The device has attracted significant market attention and Uscom has new distribution agreements and is in discussions with a number of major distributors from US, Europe and SE Asia regarding inclusion of BP+ in their distribution portfolio. The China State owned CIIC Shanghai already has an importation and distribution agreement for China and their distribution arm, Sense Medical, is currently appointing a sub-distributor network for in hospital and out of hospital sales.

Executive Chairman of Uscom, Associate Professor Rob Phillips said “Uscom is now a technologic leader in the in the $5B worldwide hypertension market, an entirely new revenue source for the company. The BP+ development has been a significant cash flow cost over the last 3 years, but now investors are poised to yield from this commercial opportunity, the scale of which is yet to be determined. We are incredibly proud of the Uscom BP+ and BP+ Reporter and the effectiveness with which we have brought them to market.
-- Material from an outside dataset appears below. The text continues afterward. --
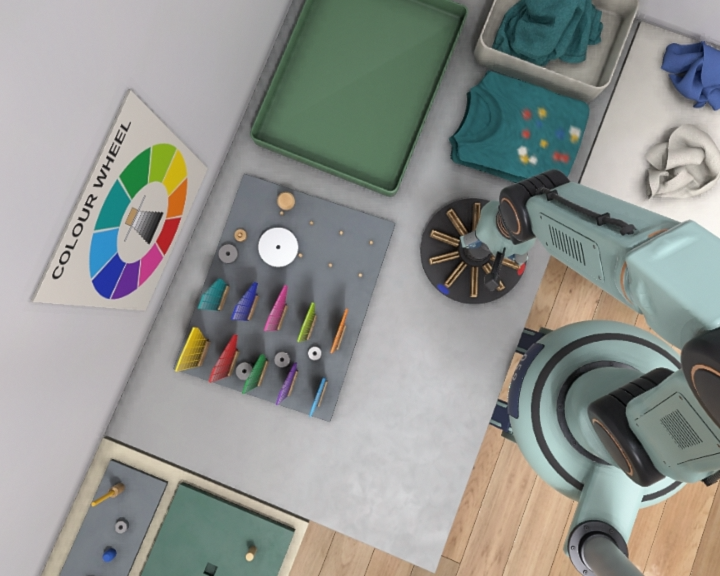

Hypertension occurs in approximately 1 in 3 adults worldwide and less than 50% have their disease controlled when monitored using current subsystolic technology; the BP+ has been developed to improve this. The path to market for the BP+ like much world leading science, has taken longer and cost more to develop than anticipated, requiring the most diligent and rigorous scientific focus by our team over nearly five years. The BP+ can be used as a standalone technology for improved hypertension care, or accompanied by the BP+ Reporter for more detailed and specialised applications such as pre-eclampsia and heart failure.”

Simple cuff measured BP monitoring of the arm has been a cornerstone of clinical medicine since 1896, and arm pressure used as a proxy for BP at the heart ever since. However the latest research has confirmed that central BP is superior to arm BP for diagnosis, therapeutic guidance and risk prediction, causing excitement among clinicians and an emerging interest in monitoring central BP. Some devices measure arm and wrist pressure with a cuff or tonometer and then estimate the central BP from this using a generalised transfer function. However this approach is based on and limited by the relative inaccuracy of the subsystolic arm measurement, while the patent protected Uscom BP+ method is novel in making non-invasive and direct pressure measurements into the heart while the arm arteries are occluded allowing for more direct and accurate measurements of BP at the heart.